In the present study, the expression of circTPP2 was further increased after AST treatment in ox-LDL-induced RAW264.7 macrophages, but the role of circTPP2 in AS was not reported. ABCA1, identified as a cholesterol transporter, plays a key role in mediating cholesterol efflux from macrophages to apoA-I [49,50]. Cholesterol efflux efficiency was significantly reduced by 30% in primary macrophages lacking ABCA1 [50,51]. Our results showed that AST could regulate ABCA1 by upregulating the expression level of circTPP2, thereby promoting cholesterol efflux and reducing intracellular lipid accumulation. CircRNAs acting as miRNA “sponges” represent the most common way of influencing downstream gene expression. The targeted miRNAs of circTPP2 were predicted and screened by bioinformatics technology, according to which miR-186-5p was reported to decrease the expression of insulin-like growth factor and induce neuron apoptosis in human neuroblasts [52]. Through bioinformatics prediction and luciferase reporter analysis, it was found that co-transfection with ABCA1-WT and miR-3073b-5p mimic could significantly reduce luciferase activities, which indicated that they could be targeted directly. However, luciferase reporter activities found that circTPP2 had no direct relationship with miR-3073b-5p. Further investigations are warranted to elucidate the molecular mechanism underlying circTPP2’s negative regulation of miR-3073b-5p expression. Therefore, our results showed that AST treatment induced a decrease in miR-3073b-5p expression and an increase in circTPP2 and ABCA1 expression, thus promoting cholesterol efflux and enhancing the ability of RCT in AS.

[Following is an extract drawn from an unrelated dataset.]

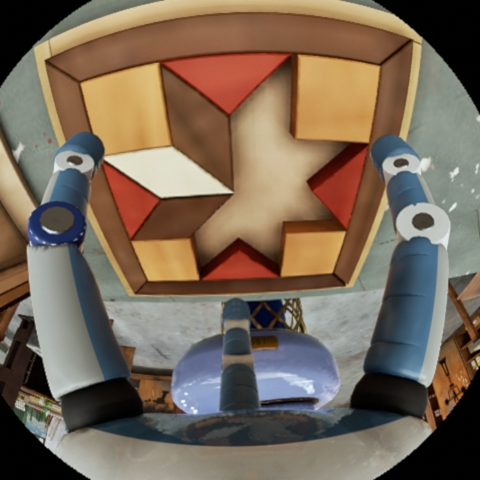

Despite new findings related to the antiatherosclerosis properties of AST and the circTPP2/miR-3073b-5p/ABCA1 axis in this study, there were still some limitations to this research. One of the limitations was that we did not include healthy patients or compare the expression between healthy controls and patients with AS. On the other hand, a number of cell types are involved in AS, including vascular smooth muscle cells, CD4⁺ T cells, and endothelial cells. These different cell types contribute to atherosclerotic plaque development, progression, and inflammation. Hence, another limitation of our experiment is that we only used a single cell type for verification. At the same time, we detected the expression of circRNAs in RAW264.7 cells treated with AST in vitro rather than in murine primary cells, which could have resulted in a difference in circRNA expression between cell lines and primary cells. Although RAW264.7 cells treated with ox-LDL were used in vitro to confirm the effect of AST in this research, the complex inflammatory microenvironment in atherosclerotic plaque should be further considered. We will fully consider these limitations and carry out in-depth research in the future. Altogether, our study can provide a theoretical basis concerning AST in the exploration and treatment of AS.

5. Conclusions

In summary, we identified a novel circTPP2 and determined its new role in regulating macrophage cholesterol efflux. Moreover, it was reported for the first time that circTPP2 exerted its function by downregulating miR-3073b-5p, thereby promoting the function of ABCA1. These findings may provide a novel angle from which to examine the effect of AST in preventing AS.